Compulsory sickness insurance for craftsmen was introduced by Law No 1533 of 29 December 1956. Then came Law No 463 of 4 July 1959 which provides for ‘the extension of compulsory invalidity, old-age and death insurance to craftsmen and members of their families’, and which extends insurance against these risks to all the craftsmen covered by the 1956 law. Article 1(2) provides that, in the absence of a contrary provision, this insurance is governed by the provisions of the Royal Decree-Law No 1827 of 4 October 1935 establishing compulsory invalidity insurance for wage-earners. A special scheme with financial independence was created for this purpose within the insurance agency, the INPS (Article 3). The periods completed as craftsmen may be aggregated with those completed by virtue of any activity as a wage-earner (Article 9). One pension only is paid, which, in certain cases, consists of several components corresponding to the periods completed. The system works as follows: if the right to a pension is acquired on the basis of contribution periods completed solely as a wage-earner, then the pension is calculated solely on the basis of these periods, but a supplement is added, calculated on the basis of periods as a craftsman provided that the conditions for an award laid down in the law relating to craftsmen have been fulfilled. This latter statute thus plays, as the Commission says, a supplementary role.

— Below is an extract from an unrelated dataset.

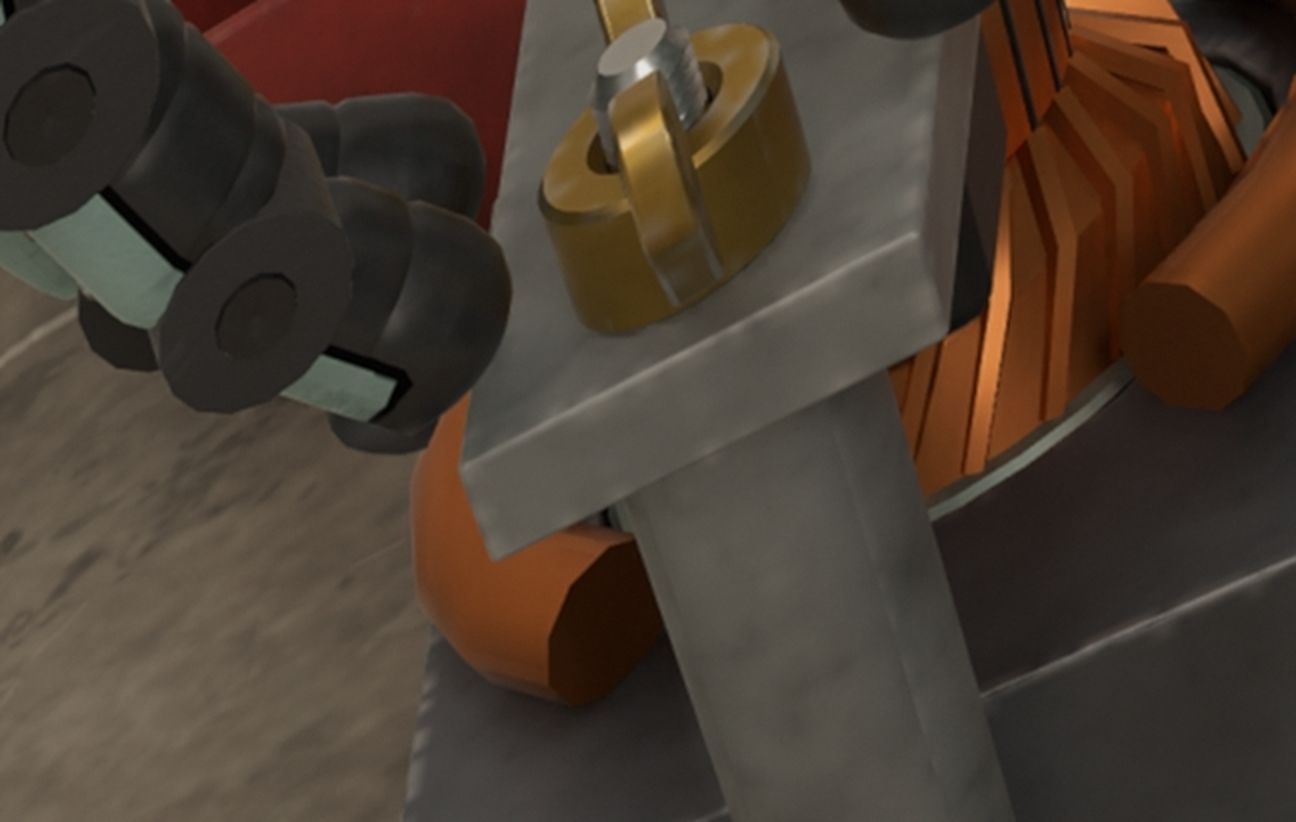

If the right to a pension is not acquired on the basis of periods of contribution completed solely as a wage-earner, the periods completed as a craftsman are not taken into consideration, but the periods completed as a wage-earner are aggregated for the purpose of the acquisition of the right to a pension and the calculation of its amount under the law relating to craftsmen, provided that the general and special conditions of that law are fulfilled. The legislation relating to craftsmen plays a subsidiary role in such a case.

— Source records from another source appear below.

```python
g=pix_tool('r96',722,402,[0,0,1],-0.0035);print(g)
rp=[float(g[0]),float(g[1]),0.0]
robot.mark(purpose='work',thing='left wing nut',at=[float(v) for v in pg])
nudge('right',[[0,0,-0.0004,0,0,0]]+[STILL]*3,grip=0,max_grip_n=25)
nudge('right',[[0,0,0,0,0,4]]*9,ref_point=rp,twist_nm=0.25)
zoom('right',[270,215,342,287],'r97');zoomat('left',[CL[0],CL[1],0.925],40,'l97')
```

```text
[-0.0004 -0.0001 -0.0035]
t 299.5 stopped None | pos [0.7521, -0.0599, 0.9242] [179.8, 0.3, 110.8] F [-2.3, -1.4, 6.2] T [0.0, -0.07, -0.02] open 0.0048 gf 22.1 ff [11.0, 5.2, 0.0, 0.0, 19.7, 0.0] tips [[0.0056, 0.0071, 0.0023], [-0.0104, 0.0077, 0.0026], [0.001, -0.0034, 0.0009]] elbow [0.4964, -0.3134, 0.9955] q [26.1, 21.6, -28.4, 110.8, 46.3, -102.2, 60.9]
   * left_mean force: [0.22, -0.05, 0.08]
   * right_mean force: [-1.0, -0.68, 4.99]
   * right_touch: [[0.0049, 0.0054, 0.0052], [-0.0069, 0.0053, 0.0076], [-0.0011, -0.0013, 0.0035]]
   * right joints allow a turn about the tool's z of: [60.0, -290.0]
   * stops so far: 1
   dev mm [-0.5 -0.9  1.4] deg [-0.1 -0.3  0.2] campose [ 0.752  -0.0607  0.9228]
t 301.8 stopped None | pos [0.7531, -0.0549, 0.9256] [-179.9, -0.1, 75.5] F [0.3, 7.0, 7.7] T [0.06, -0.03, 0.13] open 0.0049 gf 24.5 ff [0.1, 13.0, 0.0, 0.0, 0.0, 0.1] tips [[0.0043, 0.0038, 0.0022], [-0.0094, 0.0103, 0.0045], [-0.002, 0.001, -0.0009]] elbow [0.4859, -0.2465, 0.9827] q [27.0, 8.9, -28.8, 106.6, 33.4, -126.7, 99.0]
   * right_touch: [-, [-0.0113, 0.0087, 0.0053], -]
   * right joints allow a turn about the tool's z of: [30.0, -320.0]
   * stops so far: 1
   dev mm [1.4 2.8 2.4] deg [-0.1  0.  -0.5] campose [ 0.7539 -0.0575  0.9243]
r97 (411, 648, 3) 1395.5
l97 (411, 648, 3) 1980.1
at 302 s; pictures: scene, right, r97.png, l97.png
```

This legislation, then, is based generally on the legislation applicable to wage-earners, the application of which it merely modifies in some respects. In view of this, I consider that craftsmen may be regarded as ‘assimilated’ workers under Italian legislation. Consequently, as the Italian Government states, periods of insurance completed in Italy under the insurance scheme for craftsmen as laid down in the Law of 4 July 1959 Constitute periods of insurance with all the consequences which that entails, in particular the possibility of aggregating them with periods completed in Germany for the payment of an invalidity pension.
The oral observations made by the advocate for the Landesversicherungsanstalt Schwaben and certain documents submitted by him appeared to show that this opinion was not shared by the INPS. This divergence of view is regrettable and one may hope that in future the practice of the agency administering the insurance scheme might conform with the theory sustained before the Court by the sole authorized representatives of the Italian Republic. But that is a domestic affair. It has in any case no influence on the conclusions which may be drawn from an examination of the 1959 Law in relation to Regulation No 3.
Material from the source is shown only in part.